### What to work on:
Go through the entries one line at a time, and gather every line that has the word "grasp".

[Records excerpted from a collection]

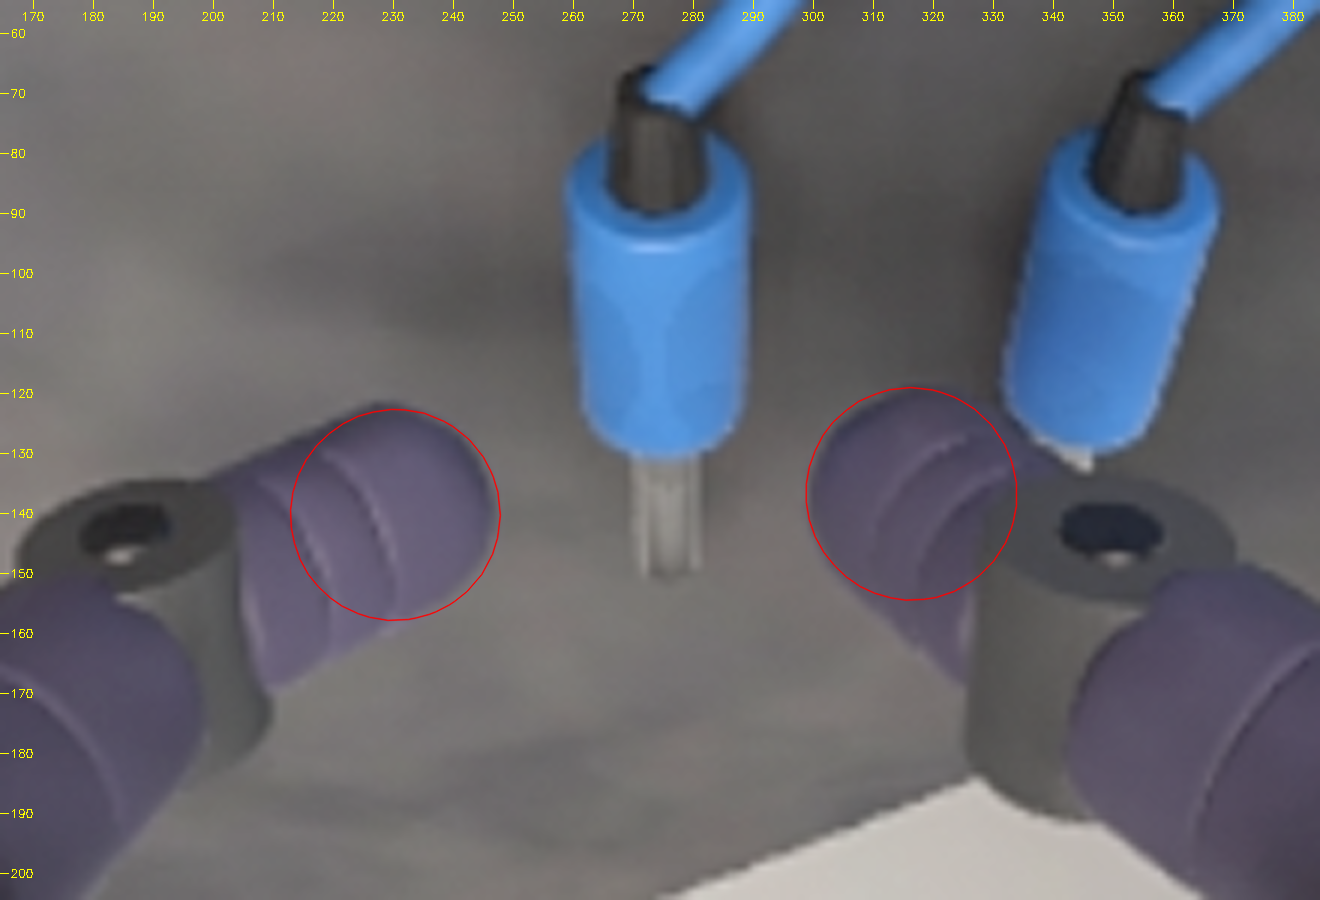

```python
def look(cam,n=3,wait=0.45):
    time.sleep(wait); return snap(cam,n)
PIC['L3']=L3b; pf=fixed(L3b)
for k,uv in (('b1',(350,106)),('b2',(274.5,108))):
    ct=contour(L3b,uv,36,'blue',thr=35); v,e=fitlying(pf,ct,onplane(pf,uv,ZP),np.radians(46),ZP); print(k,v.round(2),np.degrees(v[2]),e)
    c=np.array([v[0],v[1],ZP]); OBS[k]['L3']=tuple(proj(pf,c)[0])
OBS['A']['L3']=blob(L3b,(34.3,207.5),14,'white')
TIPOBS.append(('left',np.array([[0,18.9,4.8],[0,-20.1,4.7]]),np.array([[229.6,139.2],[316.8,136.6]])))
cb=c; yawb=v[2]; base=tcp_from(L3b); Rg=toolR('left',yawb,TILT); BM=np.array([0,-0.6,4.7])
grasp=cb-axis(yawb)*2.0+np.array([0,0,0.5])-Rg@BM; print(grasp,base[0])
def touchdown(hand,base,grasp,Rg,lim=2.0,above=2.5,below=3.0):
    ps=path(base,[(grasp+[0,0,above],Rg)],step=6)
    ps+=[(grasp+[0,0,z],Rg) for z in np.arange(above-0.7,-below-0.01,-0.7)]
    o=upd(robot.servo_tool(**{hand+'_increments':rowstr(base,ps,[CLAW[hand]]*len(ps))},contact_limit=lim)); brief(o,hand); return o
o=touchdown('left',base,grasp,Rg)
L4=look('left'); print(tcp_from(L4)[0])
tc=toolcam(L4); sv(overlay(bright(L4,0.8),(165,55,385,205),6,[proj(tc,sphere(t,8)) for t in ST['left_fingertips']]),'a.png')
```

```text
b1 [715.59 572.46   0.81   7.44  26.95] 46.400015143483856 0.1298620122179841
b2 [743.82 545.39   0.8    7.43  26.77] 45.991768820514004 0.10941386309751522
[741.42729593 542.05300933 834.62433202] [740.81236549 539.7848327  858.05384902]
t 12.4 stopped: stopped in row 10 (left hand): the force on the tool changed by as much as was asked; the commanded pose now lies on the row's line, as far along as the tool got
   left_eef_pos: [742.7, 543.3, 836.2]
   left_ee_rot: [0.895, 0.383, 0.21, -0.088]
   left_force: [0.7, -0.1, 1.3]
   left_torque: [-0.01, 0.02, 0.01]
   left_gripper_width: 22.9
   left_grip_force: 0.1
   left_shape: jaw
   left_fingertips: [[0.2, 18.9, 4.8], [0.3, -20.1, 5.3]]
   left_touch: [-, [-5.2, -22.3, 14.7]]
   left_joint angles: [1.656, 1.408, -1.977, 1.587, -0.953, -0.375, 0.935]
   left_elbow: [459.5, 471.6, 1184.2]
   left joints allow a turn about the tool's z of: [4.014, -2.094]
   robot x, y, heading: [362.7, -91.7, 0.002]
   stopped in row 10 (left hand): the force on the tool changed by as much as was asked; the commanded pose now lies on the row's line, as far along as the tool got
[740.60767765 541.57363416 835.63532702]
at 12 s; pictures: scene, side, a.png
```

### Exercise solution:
grasp=cb-axis(yawb)*2.0+np.array([0,0,0.5])-Rg@BM; print(grasp,base[0])
def touchdown(hand,base,grasp,Rg,lim=2.0,above=2.5,below=3.0):
    ps=path(base,[(grasp+[0,0,above],Rg)],step=6)
    ps+=[(grasp+[0,0,z],Rg) for z in np.arange(above-0.7,-below-0.01,-0.7)]
o=touchdown('left',base,grasp,Rg)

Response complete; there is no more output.